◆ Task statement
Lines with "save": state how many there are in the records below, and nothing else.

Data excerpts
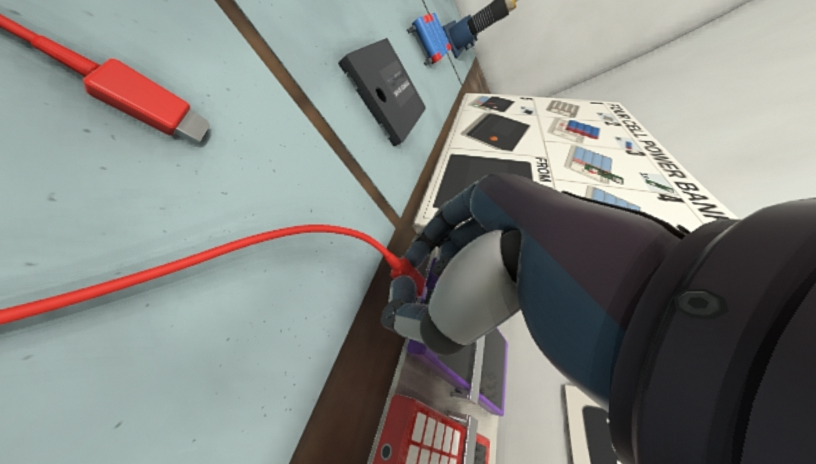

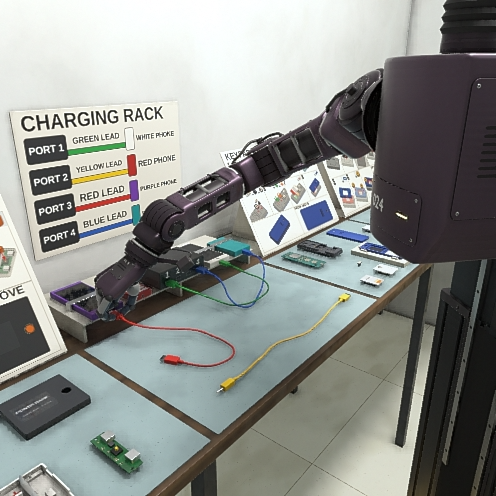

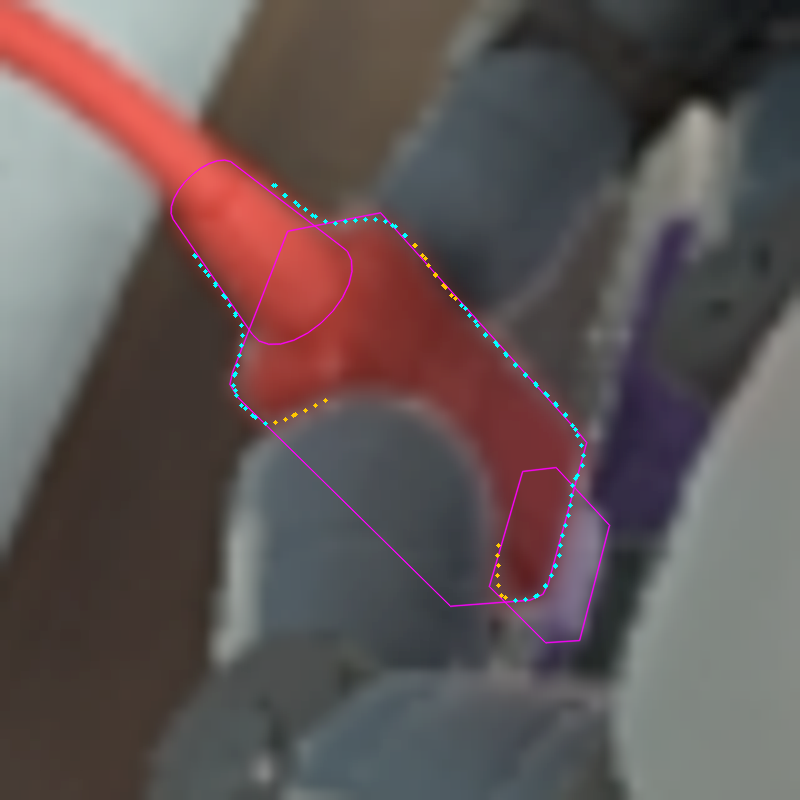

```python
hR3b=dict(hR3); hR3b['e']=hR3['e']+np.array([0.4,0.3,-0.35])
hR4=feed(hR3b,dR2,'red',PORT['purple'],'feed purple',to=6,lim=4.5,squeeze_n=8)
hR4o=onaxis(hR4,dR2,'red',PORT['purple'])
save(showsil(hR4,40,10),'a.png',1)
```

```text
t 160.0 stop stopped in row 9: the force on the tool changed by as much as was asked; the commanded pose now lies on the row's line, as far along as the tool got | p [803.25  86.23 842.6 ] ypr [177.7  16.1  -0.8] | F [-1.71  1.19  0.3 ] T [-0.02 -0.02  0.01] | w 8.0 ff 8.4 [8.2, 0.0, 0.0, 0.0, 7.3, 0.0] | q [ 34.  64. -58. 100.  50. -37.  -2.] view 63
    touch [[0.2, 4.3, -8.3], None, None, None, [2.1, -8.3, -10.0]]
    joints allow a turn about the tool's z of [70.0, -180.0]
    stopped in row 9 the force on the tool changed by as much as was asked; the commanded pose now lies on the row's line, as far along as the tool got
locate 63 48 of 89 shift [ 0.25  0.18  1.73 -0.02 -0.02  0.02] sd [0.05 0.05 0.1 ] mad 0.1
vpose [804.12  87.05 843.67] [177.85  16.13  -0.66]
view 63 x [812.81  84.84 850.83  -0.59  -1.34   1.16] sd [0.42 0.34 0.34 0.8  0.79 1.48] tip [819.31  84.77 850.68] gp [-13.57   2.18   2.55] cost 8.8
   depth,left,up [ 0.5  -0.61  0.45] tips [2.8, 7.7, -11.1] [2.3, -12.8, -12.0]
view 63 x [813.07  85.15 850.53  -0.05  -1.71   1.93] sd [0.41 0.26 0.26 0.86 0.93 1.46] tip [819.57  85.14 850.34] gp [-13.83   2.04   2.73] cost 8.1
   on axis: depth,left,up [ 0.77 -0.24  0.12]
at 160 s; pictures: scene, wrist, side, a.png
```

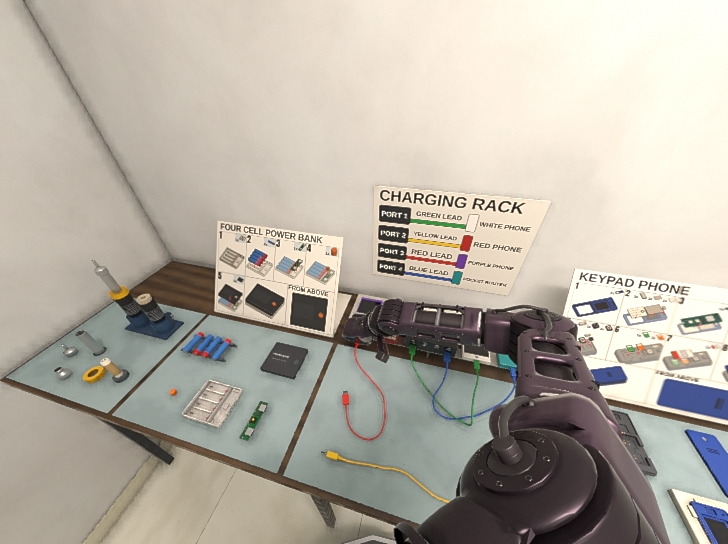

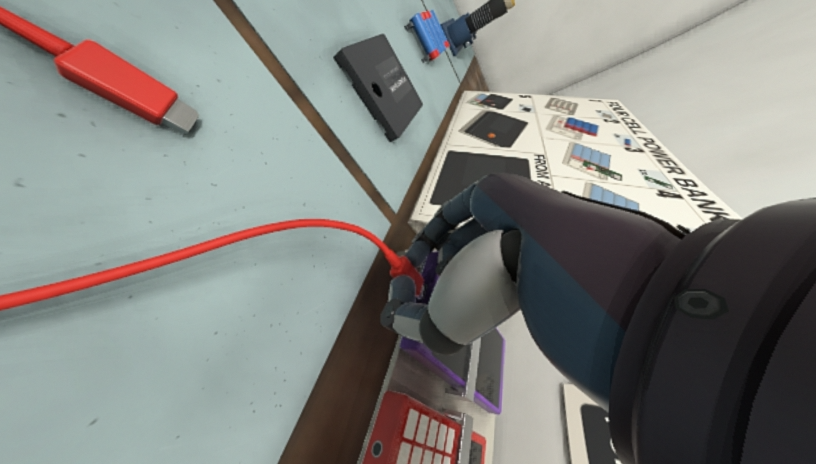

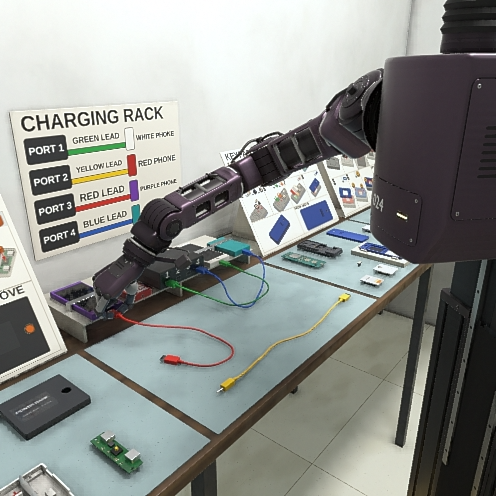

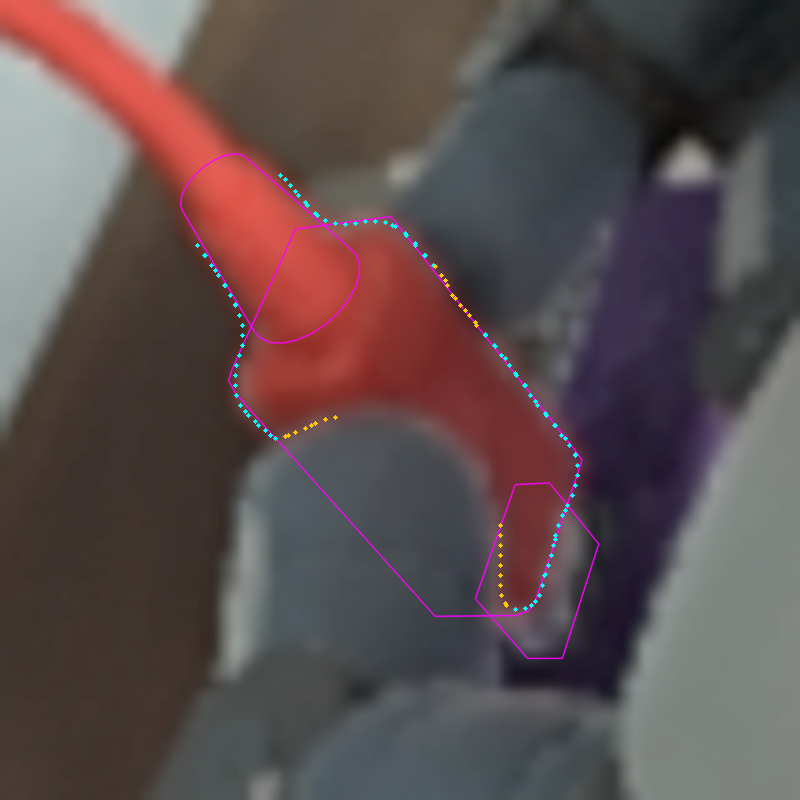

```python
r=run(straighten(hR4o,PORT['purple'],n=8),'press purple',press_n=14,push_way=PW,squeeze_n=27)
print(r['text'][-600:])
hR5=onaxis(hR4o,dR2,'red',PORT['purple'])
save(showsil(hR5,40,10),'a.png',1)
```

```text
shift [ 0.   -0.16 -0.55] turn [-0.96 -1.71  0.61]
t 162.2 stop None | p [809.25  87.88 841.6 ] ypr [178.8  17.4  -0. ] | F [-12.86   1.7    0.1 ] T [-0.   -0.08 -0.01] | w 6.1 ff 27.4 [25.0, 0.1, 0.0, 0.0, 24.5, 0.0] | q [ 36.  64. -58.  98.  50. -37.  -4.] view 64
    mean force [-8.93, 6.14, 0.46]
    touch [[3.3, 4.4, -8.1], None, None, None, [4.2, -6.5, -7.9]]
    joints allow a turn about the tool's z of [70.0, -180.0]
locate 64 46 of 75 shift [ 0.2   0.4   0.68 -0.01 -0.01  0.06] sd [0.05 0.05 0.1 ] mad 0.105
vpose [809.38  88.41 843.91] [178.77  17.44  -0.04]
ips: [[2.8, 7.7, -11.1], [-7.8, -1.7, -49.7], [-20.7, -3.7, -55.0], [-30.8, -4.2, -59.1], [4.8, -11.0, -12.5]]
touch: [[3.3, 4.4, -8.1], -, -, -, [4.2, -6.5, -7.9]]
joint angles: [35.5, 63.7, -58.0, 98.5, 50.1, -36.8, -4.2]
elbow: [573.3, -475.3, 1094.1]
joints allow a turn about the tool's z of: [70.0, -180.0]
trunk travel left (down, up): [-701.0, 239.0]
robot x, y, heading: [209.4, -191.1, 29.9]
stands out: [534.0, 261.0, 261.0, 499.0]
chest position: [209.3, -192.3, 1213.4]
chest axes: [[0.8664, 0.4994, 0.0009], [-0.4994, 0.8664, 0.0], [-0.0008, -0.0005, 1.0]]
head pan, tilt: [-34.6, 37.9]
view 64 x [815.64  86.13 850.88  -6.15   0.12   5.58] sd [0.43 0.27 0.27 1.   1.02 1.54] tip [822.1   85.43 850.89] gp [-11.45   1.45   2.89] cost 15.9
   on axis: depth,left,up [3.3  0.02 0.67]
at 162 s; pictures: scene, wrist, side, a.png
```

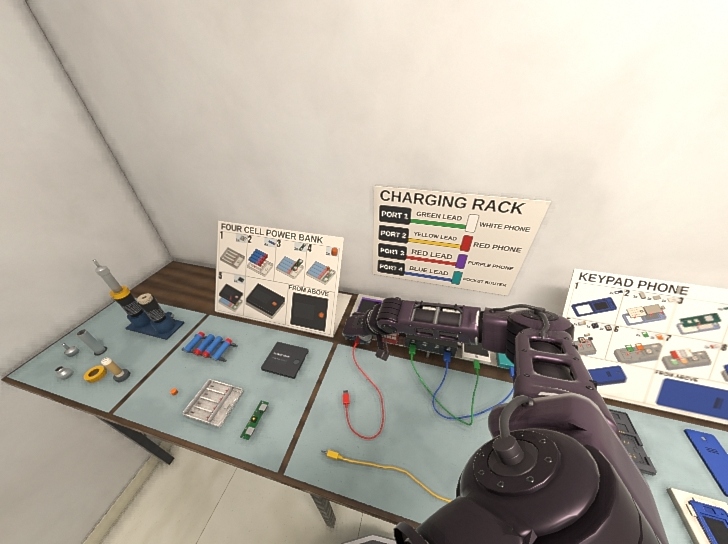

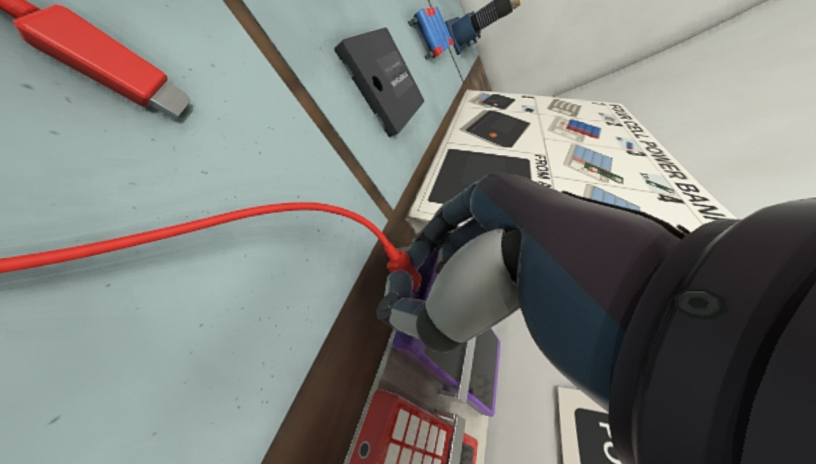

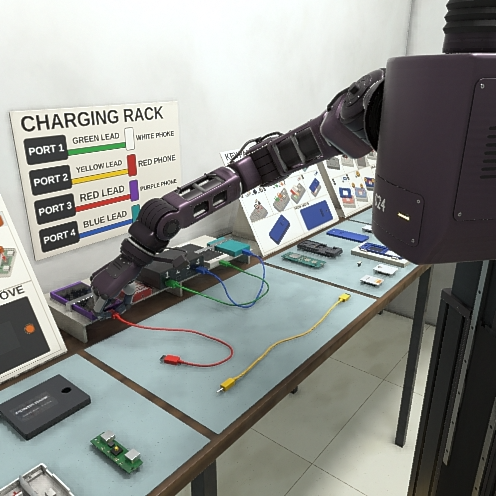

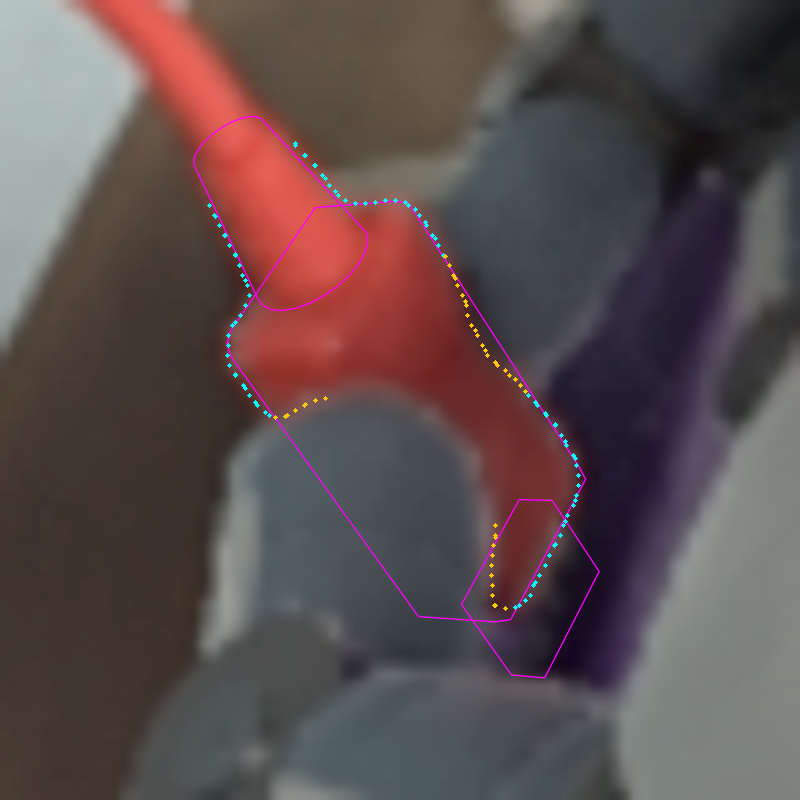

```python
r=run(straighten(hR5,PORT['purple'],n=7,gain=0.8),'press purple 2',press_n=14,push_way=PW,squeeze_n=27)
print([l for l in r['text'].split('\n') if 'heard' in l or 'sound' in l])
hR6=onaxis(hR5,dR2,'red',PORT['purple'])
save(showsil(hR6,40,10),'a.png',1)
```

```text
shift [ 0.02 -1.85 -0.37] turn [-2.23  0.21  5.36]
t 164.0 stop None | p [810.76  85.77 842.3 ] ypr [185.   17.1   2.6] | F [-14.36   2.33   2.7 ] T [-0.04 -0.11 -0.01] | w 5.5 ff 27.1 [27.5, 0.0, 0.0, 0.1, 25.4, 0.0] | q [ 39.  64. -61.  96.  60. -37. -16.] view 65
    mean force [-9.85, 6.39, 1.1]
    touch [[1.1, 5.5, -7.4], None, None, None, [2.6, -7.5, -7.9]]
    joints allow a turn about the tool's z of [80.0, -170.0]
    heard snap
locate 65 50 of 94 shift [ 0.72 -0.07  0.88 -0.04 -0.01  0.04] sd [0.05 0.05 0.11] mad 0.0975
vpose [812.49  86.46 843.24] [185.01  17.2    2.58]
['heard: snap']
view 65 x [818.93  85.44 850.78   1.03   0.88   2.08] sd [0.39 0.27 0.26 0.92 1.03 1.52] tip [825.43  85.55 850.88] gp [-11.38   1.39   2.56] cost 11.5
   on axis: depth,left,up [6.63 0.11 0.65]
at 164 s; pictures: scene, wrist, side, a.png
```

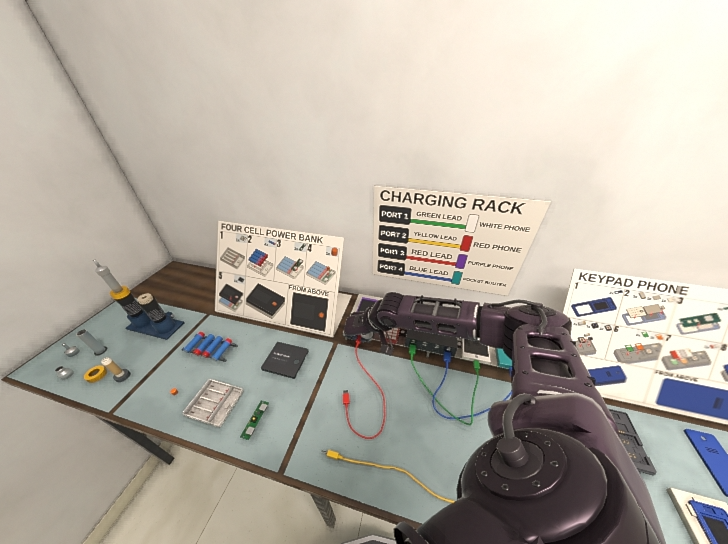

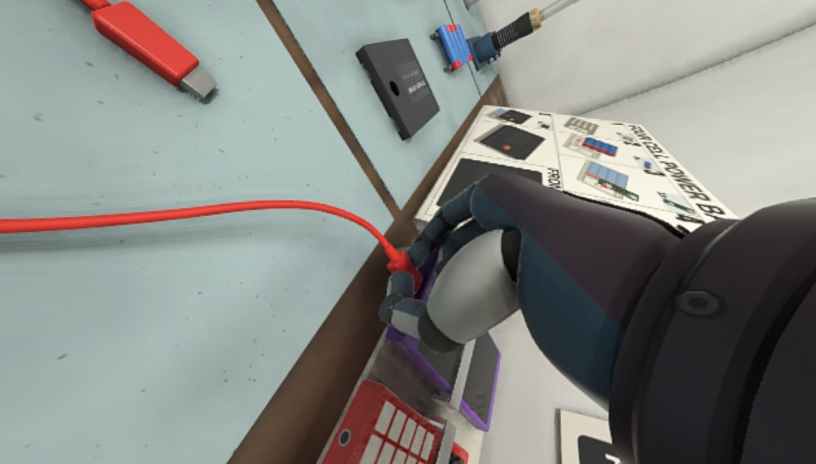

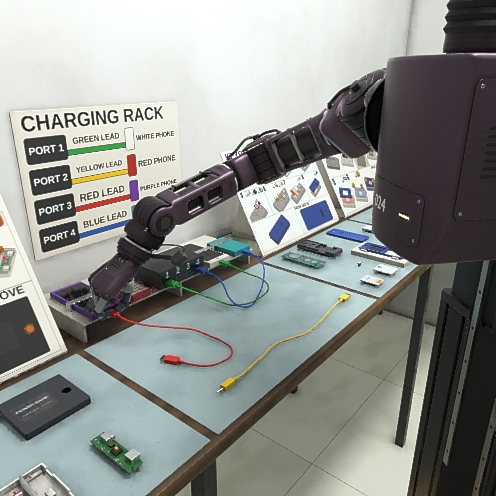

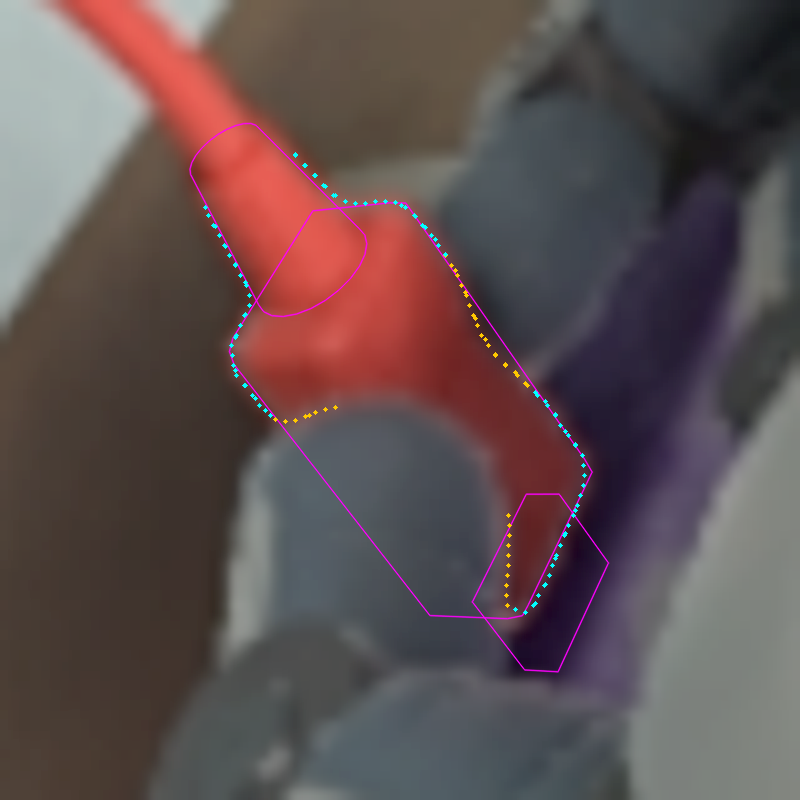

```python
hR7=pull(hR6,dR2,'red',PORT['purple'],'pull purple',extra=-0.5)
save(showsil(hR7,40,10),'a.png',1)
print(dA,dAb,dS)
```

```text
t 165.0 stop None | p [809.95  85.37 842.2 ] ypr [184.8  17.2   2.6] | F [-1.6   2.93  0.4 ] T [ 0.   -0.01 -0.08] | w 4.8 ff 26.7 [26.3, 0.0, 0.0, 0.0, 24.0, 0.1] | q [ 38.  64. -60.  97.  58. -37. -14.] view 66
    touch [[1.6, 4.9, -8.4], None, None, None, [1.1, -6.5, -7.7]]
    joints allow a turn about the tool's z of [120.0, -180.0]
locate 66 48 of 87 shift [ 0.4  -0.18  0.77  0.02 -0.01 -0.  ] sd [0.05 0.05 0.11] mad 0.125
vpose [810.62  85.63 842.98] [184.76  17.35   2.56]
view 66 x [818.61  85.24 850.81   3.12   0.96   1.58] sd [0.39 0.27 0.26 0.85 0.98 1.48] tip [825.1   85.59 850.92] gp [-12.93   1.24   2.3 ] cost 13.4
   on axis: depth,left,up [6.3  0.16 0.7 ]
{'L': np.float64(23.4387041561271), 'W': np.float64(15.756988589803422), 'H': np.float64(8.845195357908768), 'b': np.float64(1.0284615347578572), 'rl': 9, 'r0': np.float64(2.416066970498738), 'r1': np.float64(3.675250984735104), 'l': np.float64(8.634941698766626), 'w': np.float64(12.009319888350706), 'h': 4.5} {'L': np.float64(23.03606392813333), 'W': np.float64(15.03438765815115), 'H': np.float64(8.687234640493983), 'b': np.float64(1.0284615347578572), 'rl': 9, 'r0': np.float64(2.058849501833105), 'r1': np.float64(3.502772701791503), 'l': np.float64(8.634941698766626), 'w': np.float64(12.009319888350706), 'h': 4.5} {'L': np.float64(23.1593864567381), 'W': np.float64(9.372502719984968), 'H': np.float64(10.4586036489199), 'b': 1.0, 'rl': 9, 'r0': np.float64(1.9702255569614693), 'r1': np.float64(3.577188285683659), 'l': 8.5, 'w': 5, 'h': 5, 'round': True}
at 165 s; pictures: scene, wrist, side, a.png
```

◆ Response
4